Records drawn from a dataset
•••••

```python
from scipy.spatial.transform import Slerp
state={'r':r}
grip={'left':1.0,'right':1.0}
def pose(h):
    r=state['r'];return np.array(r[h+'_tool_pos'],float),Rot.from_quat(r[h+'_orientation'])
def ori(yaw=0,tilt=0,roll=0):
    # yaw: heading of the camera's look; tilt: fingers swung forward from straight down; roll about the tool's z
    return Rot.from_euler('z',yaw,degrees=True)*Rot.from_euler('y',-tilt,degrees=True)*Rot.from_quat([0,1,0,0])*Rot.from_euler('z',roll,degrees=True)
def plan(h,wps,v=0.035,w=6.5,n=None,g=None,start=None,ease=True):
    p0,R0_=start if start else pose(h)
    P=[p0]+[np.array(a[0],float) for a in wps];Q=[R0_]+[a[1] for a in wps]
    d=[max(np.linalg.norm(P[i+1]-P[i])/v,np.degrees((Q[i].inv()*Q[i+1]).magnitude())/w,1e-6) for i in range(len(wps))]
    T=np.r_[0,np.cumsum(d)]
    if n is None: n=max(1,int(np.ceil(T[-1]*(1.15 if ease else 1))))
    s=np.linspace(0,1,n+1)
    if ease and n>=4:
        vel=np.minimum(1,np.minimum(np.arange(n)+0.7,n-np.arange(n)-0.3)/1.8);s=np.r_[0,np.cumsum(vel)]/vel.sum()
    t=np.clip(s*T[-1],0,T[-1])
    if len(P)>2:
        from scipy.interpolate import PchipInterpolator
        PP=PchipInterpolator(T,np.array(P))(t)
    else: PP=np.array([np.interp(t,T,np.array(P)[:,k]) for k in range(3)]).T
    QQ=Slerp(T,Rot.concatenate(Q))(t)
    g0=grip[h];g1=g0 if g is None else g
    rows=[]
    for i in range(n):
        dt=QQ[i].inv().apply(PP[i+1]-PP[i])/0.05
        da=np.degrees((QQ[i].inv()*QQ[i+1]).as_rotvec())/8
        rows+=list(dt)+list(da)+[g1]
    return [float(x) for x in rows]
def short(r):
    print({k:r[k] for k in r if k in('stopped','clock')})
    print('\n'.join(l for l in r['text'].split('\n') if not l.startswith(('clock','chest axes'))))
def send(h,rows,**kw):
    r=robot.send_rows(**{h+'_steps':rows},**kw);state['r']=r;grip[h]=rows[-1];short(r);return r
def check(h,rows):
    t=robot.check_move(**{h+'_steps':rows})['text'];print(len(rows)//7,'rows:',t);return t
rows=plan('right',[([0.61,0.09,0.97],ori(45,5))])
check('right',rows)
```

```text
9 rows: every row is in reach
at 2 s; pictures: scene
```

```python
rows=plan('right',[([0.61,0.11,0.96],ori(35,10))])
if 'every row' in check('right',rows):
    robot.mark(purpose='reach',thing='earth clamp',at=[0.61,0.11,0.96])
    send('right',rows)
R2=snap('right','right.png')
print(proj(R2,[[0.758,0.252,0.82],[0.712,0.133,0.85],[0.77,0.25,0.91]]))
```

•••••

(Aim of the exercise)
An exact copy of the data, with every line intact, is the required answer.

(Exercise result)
```python
from scipy.spatial.transform import Slerp
state={'r':r}
grip={'left':1.0,'right':1.0}
def pose(h):
    r=state['r'];return np.array(r[h+'_tool_pos'],float),Rot.from_quat(r[h+'_orientation'])
def ori(yaw=0,tilt=0,roll=0):
    # yaw: heading of the camera's look; tilt: fingers swung forward from straight down; roll about the tool's z
    return Rot.from_euler('z',yaw,degrees=True)*Rot.from_euler('y',-tilt,degrees=True)*Rot.from_quat([0,1,0,0])*Rot.from_euler('z',roll,degrees=True)
def plan(h,wps,v=0.035,w=6.5,n=None,g=None,start=None,ease=True):
    p0,R0_=start if start else pose(h)
    P=[p0]+[np.array(a[0],float) for a in wps];Q=[R0_]+[a[1] for a in wps]
    d=[max(np.linalg.norm(P[i+1]-P[i])/v,np.degrees((Q[i].inv()*Q[i+1]).magnitude())/w,1e-6) for i in range(len(wps))]
    T=np.r_[0,np.cumsum(d)]
    if n is None: n=max(1,int(np.ceil(T[-1]*(1.15 if ease else 1))))
    s=np.linspace(0,1,n+1)
    if ease and n>=4:
        vel=np.minimum(1,np.minimum(np.arange(n)+0.7,n-np.arange(n)-0.3)/1.8);s=np.r_[0,np.cumsum(vel)]/vel.sum()
    t=np.clip(s*T[-1],0,T[-1])
    if len(P)>2:
        from scipy.interpolate import PchipInterpolator
        PP=PchipInterpolator(T,np.array(P))(t)
    else: PP=np.array([np.interp(t,T,np.array(P)[:,k]) for k in range(3)]).T
    QQ=Slerp(T,Rot.concatenate(Q))(t)
    g0=grip[h];g1=g0 if g is None else g
    rows=[]
    for i in range(n):
        dt=QQ[i].inv().apply(PP[i+1]-PP[i])/0.05
        da=np.degrees((QQ[i].inv()*QQ[i+1]).as_rotvec())/8
        rows+=list(dt)+list(da)+[g1]
    return [float(x) for x in rows]
def short(r):
    print({k:r[k] for k in r if k in('stopped','clock')})
    print('\n'.join(l for l in r['text'].split('\n') if not l.startswith(('clock','chest axes'))))
def send(h,rows,**kw):
    r=robot.send_rows(**{h+'_steps':rows},**kw);state['r']=r;grip[h]=rows[-1];short(r);return r
def check(h,rows):
    t=robot.check_move(**{h+'_steps':rows})['text'];print(len(rows)//7,'rows:',t);return t
rows=plan('right',[([0.61,0.09,0.97],ori(45,5))])
check('right',rows)
```

```text
9 rows: every row is in reach
at 2 s; pictures: scene
```

```python
rows=plan('right',[([0.61,0.11,0.96],ori(35,10))])
if 'every row' in check('right',rows):
    robot.mark(purpose='reach',thing='earth clamp',at=[0.61,0.11,0.96])
    send('right',rows)
R2=snap('right','right.png')
print(proj(R2,[[0.758,0.252,0.82],[0.712,0.133,0.85],[0.77,0.25,0.91]]))
```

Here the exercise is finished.